I first changed the mixer to 100% NOX and then had it jangling like Tito
Puente’s maracas! Half a dozen good hits on pure N2O certainly got the
brain going…distant things became quite close, everything went liquid
silver like mercury…angels were flapping about…that sort of thing…just
then, our midwife/GP returned to the room and seemed to
realise I wasn’t quite as she’d left me…in fact, she seemed quite
clinically interested in observing the effects of nitrous oxide on
pre-natal fathers…or perhaps that was a paranoiac symptom of the
NOX…I’ll never really know, anyway, she seemed to expect me to have
helped myself to the gas and didn’t seem at all bothered…she in fact
appeared rather amused. She then informed us that “Buster” would be born
on Melbourne Cup Day 1/11/11…and all I could think to say in response
was to repeat the childhood tongue twister…”One One was a racehorse, Two
Two was one too, 22 won one race, 11, won one too,” which, on reflection,
wasn’t bad under the circumstances!
In other news, Sanae appears to have developed a third breast. Apparently,
humans have a line of mammary glands running down their torso…rather
like sows. In Sanae’s case, the one under her right arm has activated and
is engorged with milk…so my wife is not only gorgeous, she now has three
tits! (I feel the cosmic worm is turning and our recent spell of bad luck
is about to change!) Diva’s arrival will change a whole lot of
things…all of them for the better.
Buster’s also something of a scatologist…I was holding her last night with my forearm under her bum and she released an explosive turd that had now where to go but up…she had shit all up her back and in her hair…her racy new white jumpsuit is a less fashionable shade of brown now…Sanae was less than impressed at the 3:00 a.m. malarkey, but took it all in her motherly stride and quietly changed her clobber, mopped her hair and back and reattached her for more ammunition…will she never learn?
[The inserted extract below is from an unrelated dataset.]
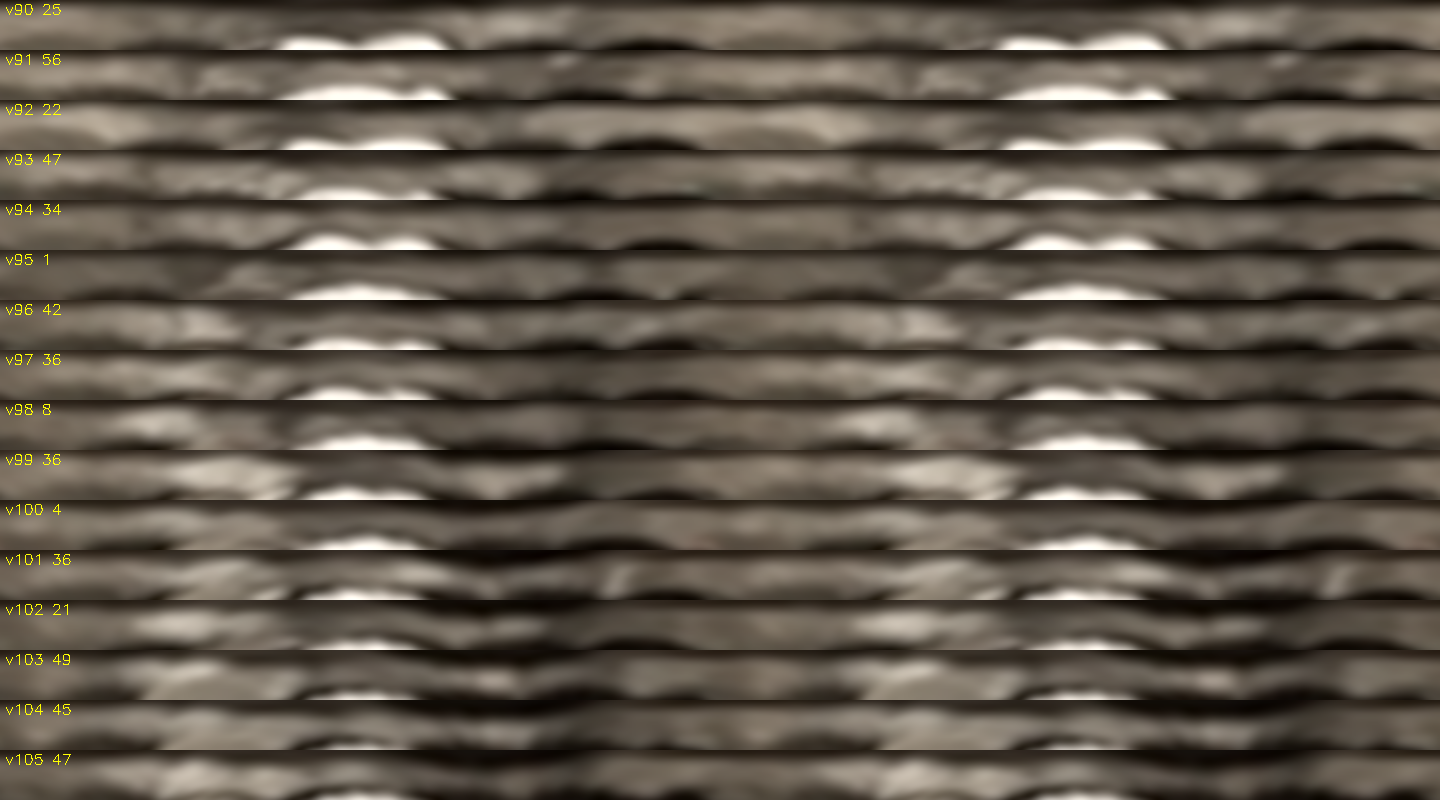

Last week, I was changing her in the night and just as I had the old nappy off, she simultaneously sneezed and let fly with a fresh batch of baby poo that fired out under considerable pressure just clipping my left flank and leaving the wall behind me looking like the beginning of a Jackson Pollack…an abstract yellow streak up the wall that required some explanation to the less than impressed landlord…my claims that my child was merely expressing her creative talent and that I wouldn’t charge her for the artwork failed to convince her to refund our bond…some people just have no appreciation for modern abstract.
The other incident occurred halfway home when we stopped for lunch at the Riverside Cafe in Murchison. We woke Diva and proudly strolled into the restaurant among the customers carrying our new baby. We stopped by a couple who were enthusiastically hoeing into their lunch. They looked up at the waking Diva who proceeded to rip of a VERY loud and rather moist sounding fart tableside…the patrons visibly paled, their respective appetites evaporated as the stench wafted over their table and they seemed to concurrently decide that it was time to start dieting…must have been something wrong with the food!
She’s also learning about rugby…Sanae’s nipples were red raw and bleeding from the hammering they’ve taken in keeping the juice up to the growing bundle of joy. The midwife showed us a new breast-feeding hold she termed the “Rugby Hold.” The new hold positions the baby under the arm as you’d carry a rugby ball on the run. My role is to pass the baby and, in keeping with the rugby theme, have developed a kind of scrum ritual where by I say, “Crouch, touch, pause….engage.” She has become used to the routine, much as Pavlov’s dogs learned to salivate in the expectation of food…on the command of “crouch” her little mouth puckers up, on “touch” her eyes widen with anticipation, with “pause” her head starts to shake and the on “engage” I place her ready mouth on Sanae’s willing nipple and she commences enthusiastic suckling…hilarious! (With Sanae’s permission, I might film the ritual and send it to you…Sanae is getting quite used to getting her norks out in front of all and sundry, so why not share the joy on YouTube?)